Bayesian Source Separation
Source Separation and Localization
Neural Source Estimation
Informed Source Separation
The problem of source separation is a ubiquitous problem in the sciences where there are multiple signal sources s(t), which are recorded by multiple detectors. In this scenario, each detector records a mixture x(t) of the original signals. The goal is to recover estimates of the original signals.
The problem of source separation is by its very nature an inductive inference problem. There is not enough information to deduce the solution, so one must use any available information to infer the most probable solution. This information comes in two forms: the signal model and the probability assignments. By adopting a signal model appropriate for the problem, one can develop a specially-tailored algorithm. Many people like the idea of a general blind source separation algorithm that can be applied anywhere. However, since the quality of the results depends on the information put into the algorithm, one will do better with an algorithm that incorporates more specific knowledge.

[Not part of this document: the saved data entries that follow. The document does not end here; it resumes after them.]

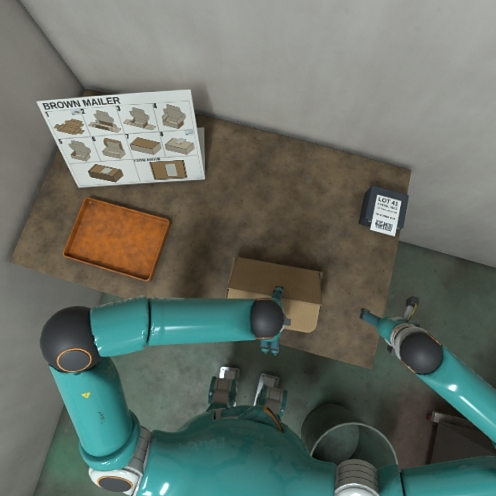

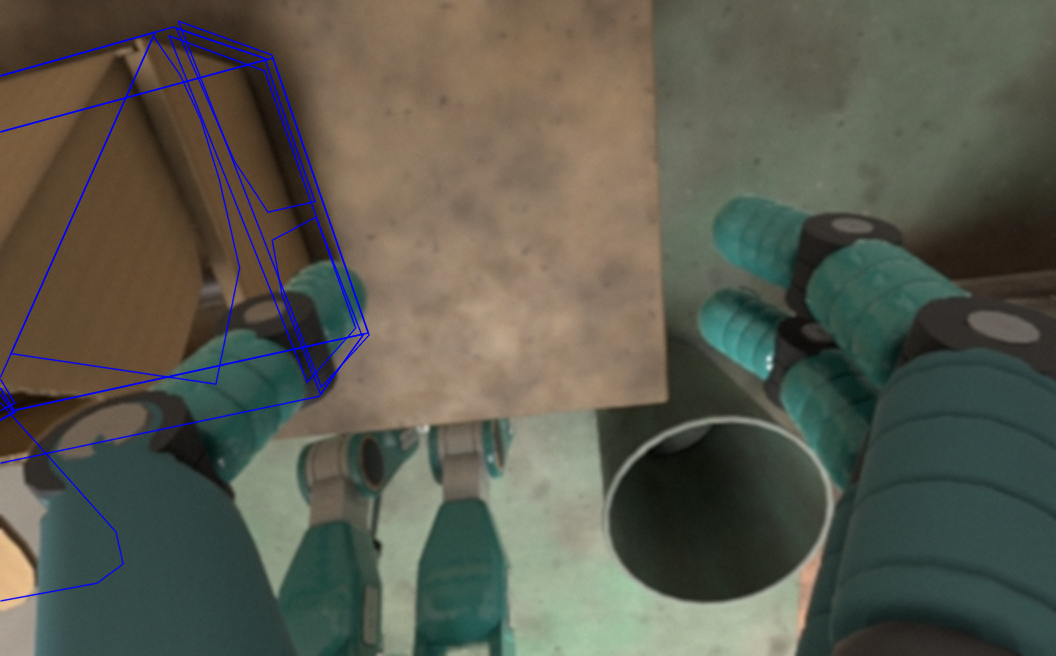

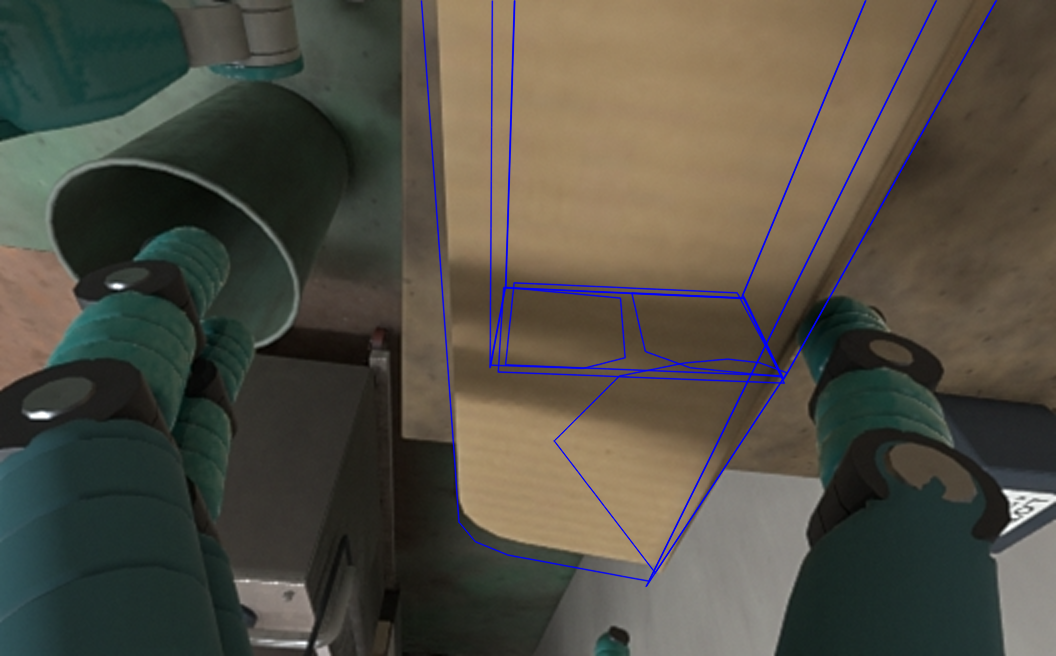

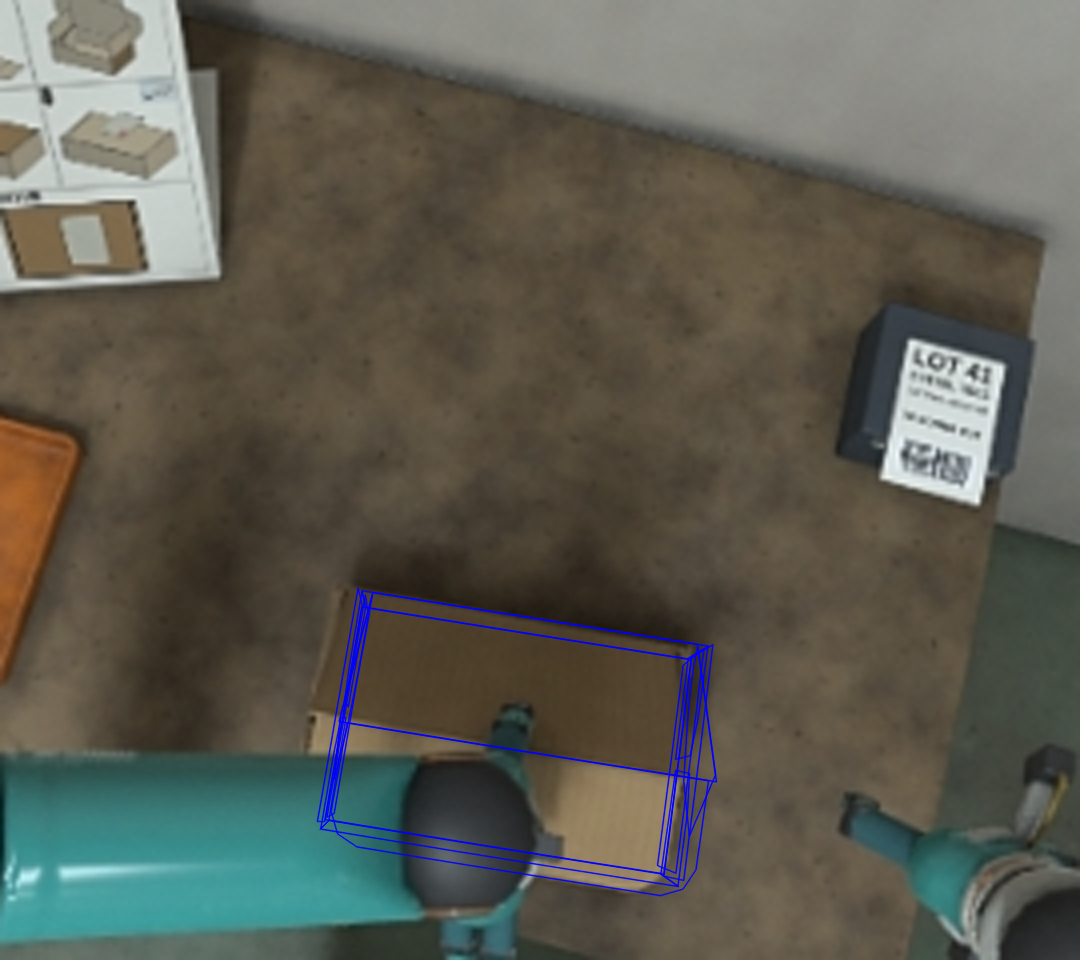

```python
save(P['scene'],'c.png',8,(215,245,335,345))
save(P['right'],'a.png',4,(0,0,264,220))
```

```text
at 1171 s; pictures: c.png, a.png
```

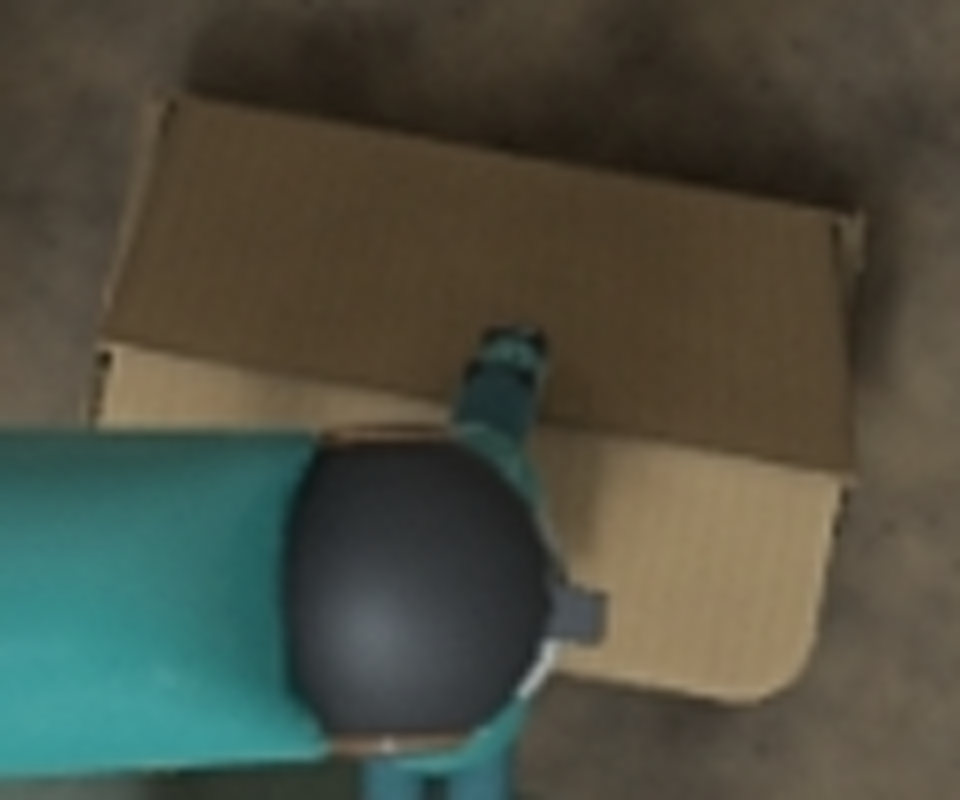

What I appreciate about the Bayesian approach is that it requires one to make the assumptions explicit. This is not case the case with ad hoc source separation algorithms, which are almost impossible to modify intelligently if they do not quite work for a particular application. With a Bayesian solution, one needs only to trace the problem back to the model, the probability assignments, or a simplifying assumption and modify it appropriately. While this is often easier said than done, it is still better than the situation that one is in when dealing with an ad hoc algorithm where the model and assumptions are implicit and often unknown.
Bayesian ICA (top)
Since our first papers introducing Bayesian source separation in 1997, 1998 and 1999, we have been involved in developing new techniques for separating mixed signals and applying them to a variety of problems.
Our early works considered the Infomax Independent Component Analysis (ICA) algorithm developed by Bell and Sejnowski, which was a neural network based source separation algorithm. We worked to re-cast the problem as an inference problem where the machinery of Bayesian inference could be employed to accommodate additional prior information.
Source Separation and Localization (top)
In this picture, the sensors around the bridge recorded sounds from each of the characters during one of the crew's weekly catastrophic events. Since we know that the Starship Enterprise officers won't wander far from their posts, we can use their approximate locations to help separate their recorded speech signals from the mayhem.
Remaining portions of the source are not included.